Photo by Mona Mirpour
To the right of the stairs that descend to the second floor of Coates Library is First-Year Experience (FYE) librarian and associate professor Anne Graf’s office. The atmosphere outside her room is lively as students walk by with friends on their way to study or sit on the couches and chat. Graf’s office is easy to walk past, but it also seems to absorb the distinct energy that from radiates a few feet from its walls.
Graf has been a librarian at Trinity for the past nine years and has a variety of responsibilities. Some of her roles in the library include supporting students with research assignments, working with first-year students in FYEs, coordinating the summer reading assignment and advising first-year students. Graf works with multiple departments and programs, including Education, English, Government, Healthcare Administration, Sports Management and Women’s and Gender Studies.
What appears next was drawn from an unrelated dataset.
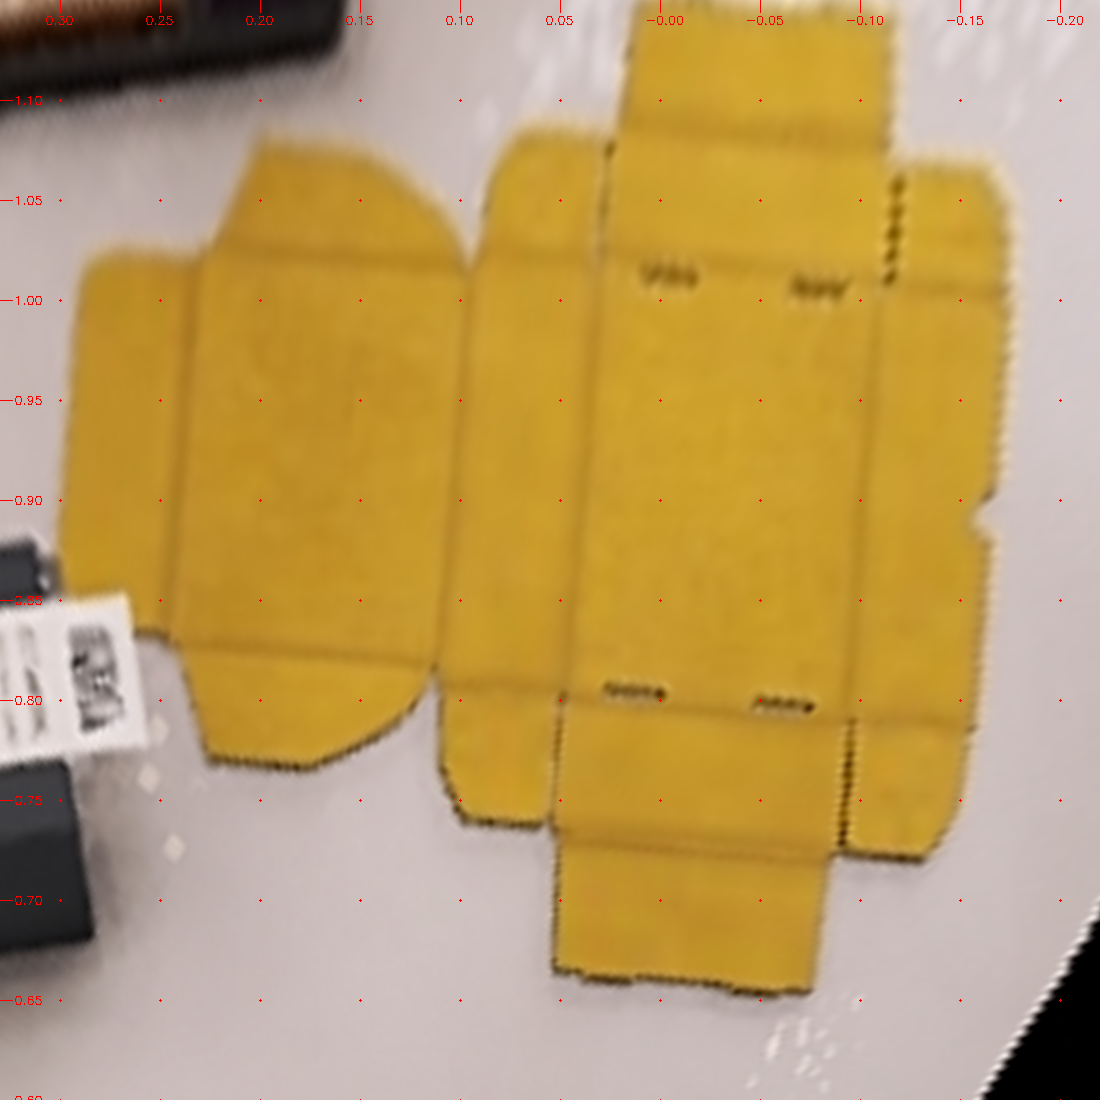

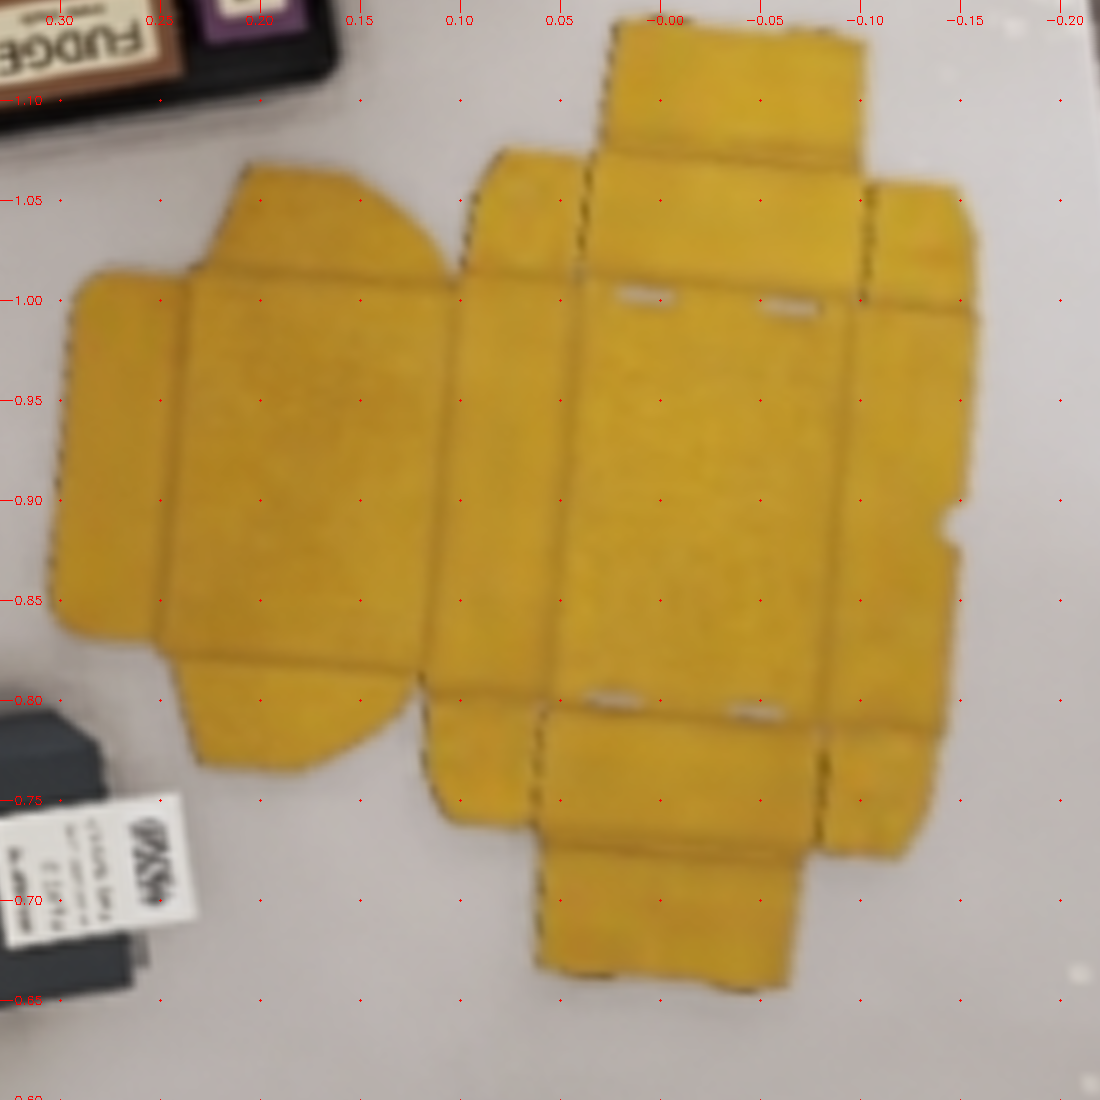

Typically, Graf walks into her office at 8:30 a.m. every morning after she drops her son off at daycare. She then looks at the list she made the day before detailing the tasks that she needs to complete.
Graf usually checks her emails to see if there is something that takes a higher priority than the tasks she’s written out in her notebook. Graf devotes a lot of time every day to emailing back and forth with both students and colleagues about research and finding resources.
“I like it when students or faculty email and ask me about something that they are working on, just because I am a curious person and I like to know what people are interested in and help them,” Graf said.
Graf usually eats lunch at Starbucks and reads the San Antonio Express-News. Then, if she is teaching classes in the library that week, she’ll prepare for those and make sure her lesson plans are finalized.
“So it’s sort of a combination of meetings, preparing a class, teaching a class and then email in between,” Graf said. “Because of my office being here, I have a lot of just drop-in type questions and requests, and I like that, too.”
Graf’s days also vary. On one particular day, Graf had planned to work and explore some materials with a creative nonfiction class in the Special Collections, but Special Collections librarian was out with her sick child. Graf had to think fast and come up with a new lesson plan for the day.
Hannah Bortz, a senior psychology major, was in that Friday special collections class.
“[Graf] told us a little bit about Special Collections before, and she was really helpful in guiding us around the artifacts and how to handle them and what their meanings were. She was very engaging and seemed very knowledgeable about everything there,” Bortz said.
On the same day, Graf also helped Kirsten Timco, a senior English major, with a research project for David Rando’s Animal Studies and Modern Fiction English class. Timco has been seeing Graf since her first year and has used her as a resource for HUMA, postmodernism and medieval English classes.
Timco encourages students to go to liaison librarians because of the unique insights they can provide into sources for research.
“I don’t think a lot of people take advantage of liaison librarians, and I’ve only used them for English, but if there is a research component to any type of project, go to them. They make it so much easier,” Timco said.
Graf also spends a lot of time looking for resources that would be useful to students and faculty in their research and tries to make sure that Trinity is up-to-date with their materials. Graf runs the library’s marketing and outreach team to help students and faculty know what the library offers, and she helps coordinate the library tour for the new student orientation.
“I have such disparate departments that I work with, so I work with healthcare, but also English, sports management and first-years, so that gives me a pretty wide sense of different projects that people are engaged in,” Graf said.
But Graf’s favorite part of her job is interacting and talking to students. She reflected that even though helping can be difficult, it is also fun.
“I really love teaching and interacting with students,” Graf said. “Whether it’s one-on-one in a small group like this or in a class. Weirdly enough, I like the challenge of the library class because most people are not going into it thinking that it’s going to be fun or interesting. I like the challenge of how to make that really relevant and engaging.”